On April 28 the Polish Interior Ministry informed the Russian embassy in Warsaw that entry to the country would be denied to the motorcyclists. This means the bikers will have to find an alternative route.

The idea of riding from Moscow to Berlin in a large procession came to the bikers after hearing the story of veteran NadezhdaKirillova, a Soviet reconnaissance scout who participated in World War Two on her motorcycle. Zaldostanov noted that the Night Wolves had dedicated their ride to her and other veterans.

However, many European countries were not particularly fond of the Russian bikers' patriotic display, perhaps because their leader is famous for his personal friendship with Vladimir Putin and his harsh anti-Western statements.

Poland and Germany thought the 2015 ride was an act of aggression and did not allow several participants of the "motor march" onto their territory, annulling their visas. In the end far from all the Night Wolves made it to Berlin.

A second attempt

According to Bobrovsky, the objective of the "motor march" is to commemorate the Soviet soldiers. If the bikers make it to their destination, they will ride through Berlin with a victory banner and will lay flowers on the Soviet War Memorial in Treptower Park.

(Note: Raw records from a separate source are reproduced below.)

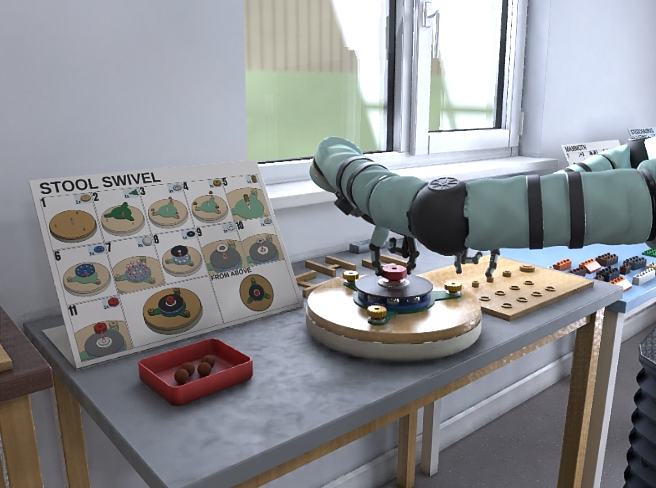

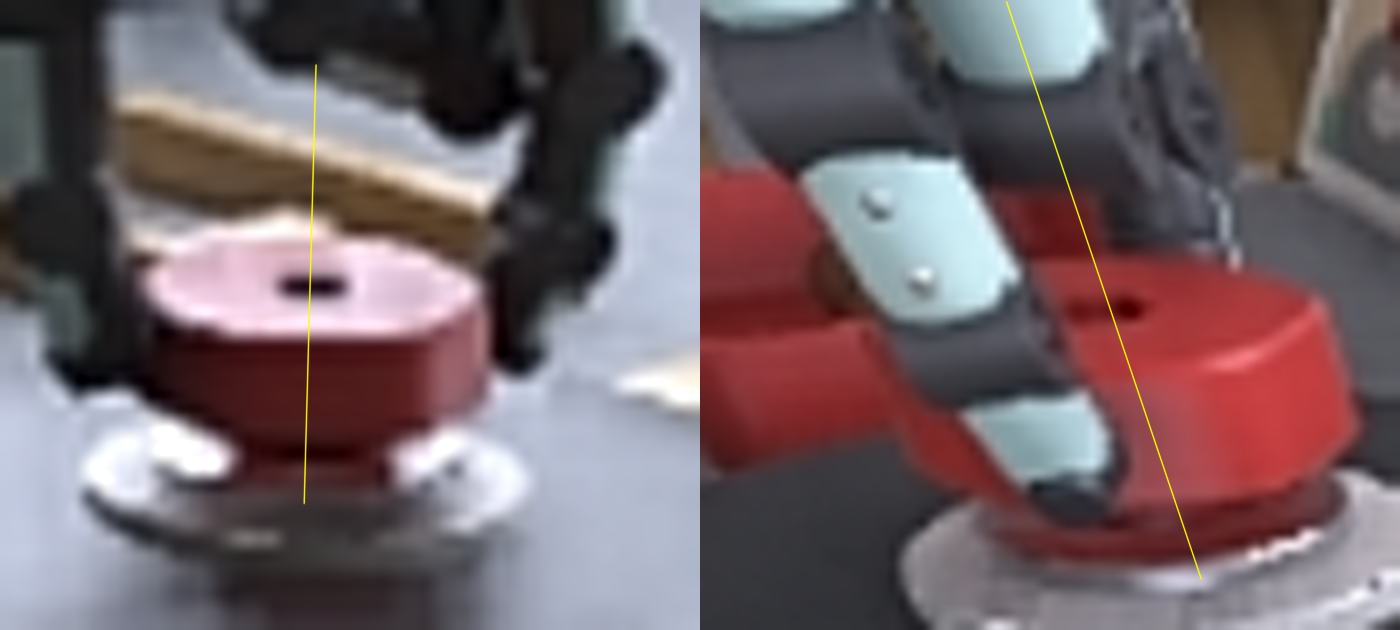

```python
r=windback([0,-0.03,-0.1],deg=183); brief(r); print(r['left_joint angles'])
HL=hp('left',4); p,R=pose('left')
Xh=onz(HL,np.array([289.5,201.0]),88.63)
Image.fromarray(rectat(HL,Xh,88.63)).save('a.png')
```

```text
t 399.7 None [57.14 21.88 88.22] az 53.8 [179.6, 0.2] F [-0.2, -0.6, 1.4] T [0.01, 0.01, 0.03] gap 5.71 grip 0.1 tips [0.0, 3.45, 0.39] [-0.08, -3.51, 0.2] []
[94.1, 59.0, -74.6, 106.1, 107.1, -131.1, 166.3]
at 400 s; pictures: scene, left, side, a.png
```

"This is respect for our common history, which cannot be forgotten and rewritten," explains Bobrovsky, who is convinced that ordinary Europeans, unlike their governments, support the act. "Russian soldiers liberated Europe from Nazism and sensible people remember this."

The Night Wolves intend to hold these "motor marches" every year and increase the number of participants. This year the ride expects the participation of friendly bikers from Poland, Slovakia, the Czech Republic and Germany.

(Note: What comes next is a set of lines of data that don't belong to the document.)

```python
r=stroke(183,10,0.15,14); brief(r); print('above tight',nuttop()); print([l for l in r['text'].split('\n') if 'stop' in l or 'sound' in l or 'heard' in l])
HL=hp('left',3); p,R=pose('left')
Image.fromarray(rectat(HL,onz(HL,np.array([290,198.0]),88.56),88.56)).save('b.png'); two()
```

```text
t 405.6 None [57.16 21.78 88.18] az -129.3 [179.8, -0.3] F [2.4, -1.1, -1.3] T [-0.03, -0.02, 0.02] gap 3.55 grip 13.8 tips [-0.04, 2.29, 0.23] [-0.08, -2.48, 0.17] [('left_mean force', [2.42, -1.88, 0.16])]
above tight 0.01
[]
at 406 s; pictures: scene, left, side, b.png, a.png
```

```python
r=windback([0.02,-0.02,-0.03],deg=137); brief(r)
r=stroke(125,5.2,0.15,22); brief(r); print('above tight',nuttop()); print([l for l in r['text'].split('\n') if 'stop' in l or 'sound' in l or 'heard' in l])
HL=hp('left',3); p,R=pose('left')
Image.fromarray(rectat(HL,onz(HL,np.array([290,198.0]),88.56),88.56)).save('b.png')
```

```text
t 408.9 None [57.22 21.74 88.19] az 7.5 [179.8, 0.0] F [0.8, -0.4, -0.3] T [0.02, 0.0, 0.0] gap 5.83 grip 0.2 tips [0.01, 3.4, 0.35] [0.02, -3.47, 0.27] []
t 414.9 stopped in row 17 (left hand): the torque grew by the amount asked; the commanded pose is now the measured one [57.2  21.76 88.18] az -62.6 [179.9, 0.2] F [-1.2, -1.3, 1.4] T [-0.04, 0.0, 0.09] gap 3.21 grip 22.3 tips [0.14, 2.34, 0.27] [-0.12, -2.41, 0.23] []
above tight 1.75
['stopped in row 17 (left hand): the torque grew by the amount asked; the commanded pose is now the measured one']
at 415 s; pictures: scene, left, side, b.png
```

Zaldostanov thinks that there will be almost 300 motorcycles in the procession, which is significantly more than the several dozen people who reached Berlin last year.

A contradictory act

The organizers emphasize the memorial nature of the ride, but Russian political analysts believe that it is also designed to provoke people.

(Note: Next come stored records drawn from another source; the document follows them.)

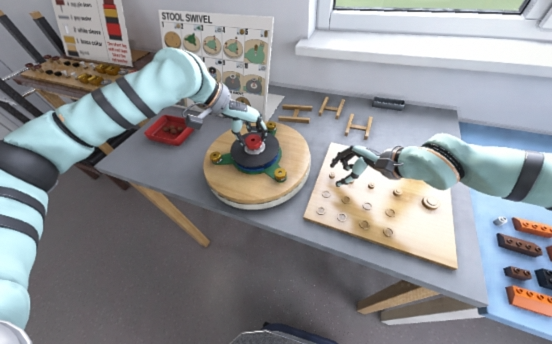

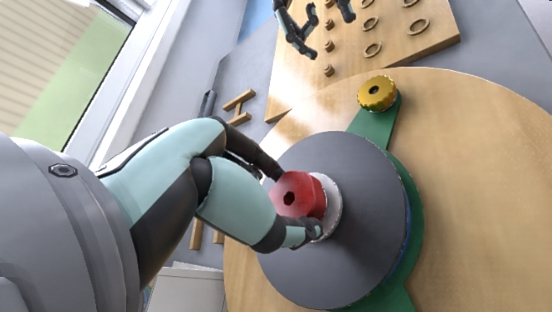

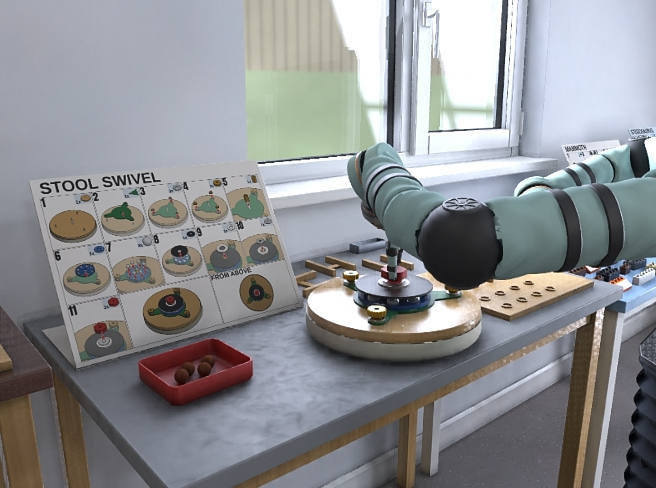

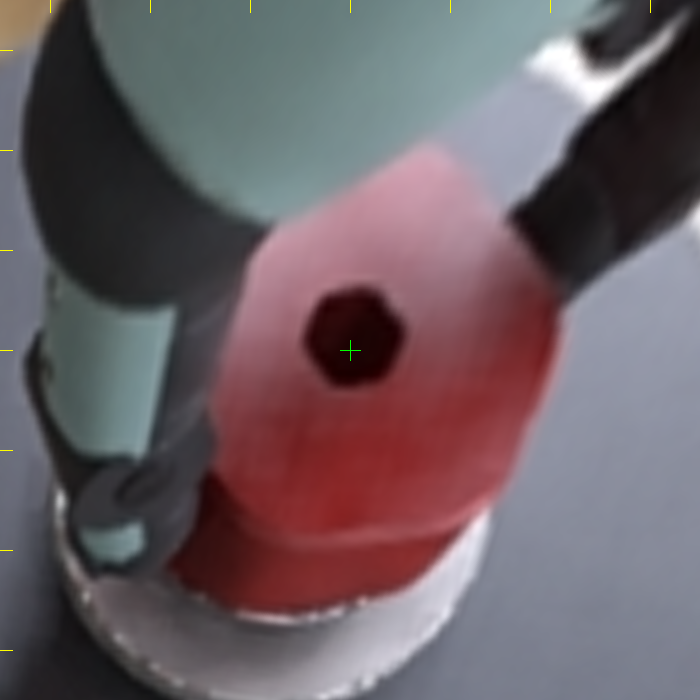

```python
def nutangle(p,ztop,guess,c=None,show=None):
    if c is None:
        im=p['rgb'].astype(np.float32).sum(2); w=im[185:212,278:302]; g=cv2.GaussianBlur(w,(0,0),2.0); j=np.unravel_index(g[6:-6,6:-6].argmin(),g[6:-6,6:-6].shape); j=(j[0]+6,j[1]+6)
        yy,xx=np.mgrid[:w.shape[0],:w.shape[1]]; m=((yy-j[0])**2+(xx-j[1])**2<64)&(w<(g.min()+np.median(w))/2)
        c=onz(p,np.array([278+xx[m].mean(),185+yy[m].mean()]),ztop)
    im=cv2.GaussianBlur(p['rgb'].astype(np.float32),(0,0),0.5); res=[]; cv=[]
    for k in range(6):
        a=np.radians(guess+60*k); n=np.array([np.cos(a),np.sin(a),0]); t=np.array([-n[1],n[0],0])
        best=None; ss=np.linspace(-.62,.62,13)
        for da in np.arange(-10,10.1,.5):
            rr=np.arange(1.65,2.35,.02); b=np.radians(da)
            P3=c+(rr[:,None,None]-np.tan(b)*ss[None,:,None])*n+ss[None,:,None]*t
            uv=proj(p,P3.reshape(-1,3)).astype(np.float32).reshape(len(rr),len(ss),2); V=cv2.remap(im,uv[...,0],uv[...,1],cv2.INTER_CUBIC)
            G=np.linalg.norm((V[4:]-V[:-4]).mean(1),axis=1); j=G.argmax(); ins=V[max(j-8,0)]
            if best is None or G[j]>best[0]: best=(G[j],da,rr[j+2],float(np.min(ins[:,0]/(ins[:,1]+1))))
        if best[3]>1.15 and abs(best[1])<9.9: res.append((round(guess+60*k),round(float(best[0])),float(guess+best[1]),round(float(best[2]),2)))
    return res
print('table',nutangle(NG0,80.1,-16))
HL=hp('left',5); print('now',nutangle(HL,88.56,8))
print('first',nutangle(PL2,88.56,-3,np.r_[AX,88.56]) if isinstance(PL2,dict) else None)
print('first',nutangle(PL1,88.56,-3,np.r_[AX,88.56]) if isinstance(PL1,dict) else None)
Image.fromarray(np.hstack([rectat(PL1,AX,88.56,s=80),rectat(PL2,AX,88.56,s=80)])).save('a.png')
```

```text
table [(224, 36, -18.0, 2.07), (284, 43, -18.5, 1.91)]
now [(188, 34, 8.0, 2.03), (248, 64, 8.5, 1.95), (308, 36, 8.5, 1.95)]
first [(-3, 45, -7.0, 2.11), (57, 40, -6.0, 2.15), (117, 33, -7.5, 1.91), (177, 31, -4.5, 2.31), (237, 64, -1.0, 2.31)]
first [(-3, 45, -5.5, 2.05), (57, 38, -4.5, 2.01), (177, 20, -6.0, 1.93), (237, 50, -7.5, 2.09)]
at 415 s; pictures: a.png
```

"Sure, there is a provocative element in the ride," says Alexei Mukhin, general director of the pro-Kremlin Center for Political Information. "This is a sort of message for Germany and Europe."

In Mukhin's opinion, the Night Wolves want to remind Germany and other European countries "who actually defeated Nazism," thus trying to win over the public.

"Perhaps, by remembering their common history with Russia, Germany and Europe will adopt a more independent policy and not be directed by the U.S.," he said.

Valery Solovei, a professor at the Moscow State Institute of International Relationsand a political analyst, also believes the motor ride to Berlin is a provocation, but without any political meaning. In his opinion, the ride by bikers famous for their anti-Western rhetoric could have a negative impact on relations between Russia and Europe.

"This act's only aim is to irritate the Western countries. This is a provocation without any political subtext, a move that, in my opinion, is absolutely meaningless," Solovei summed up.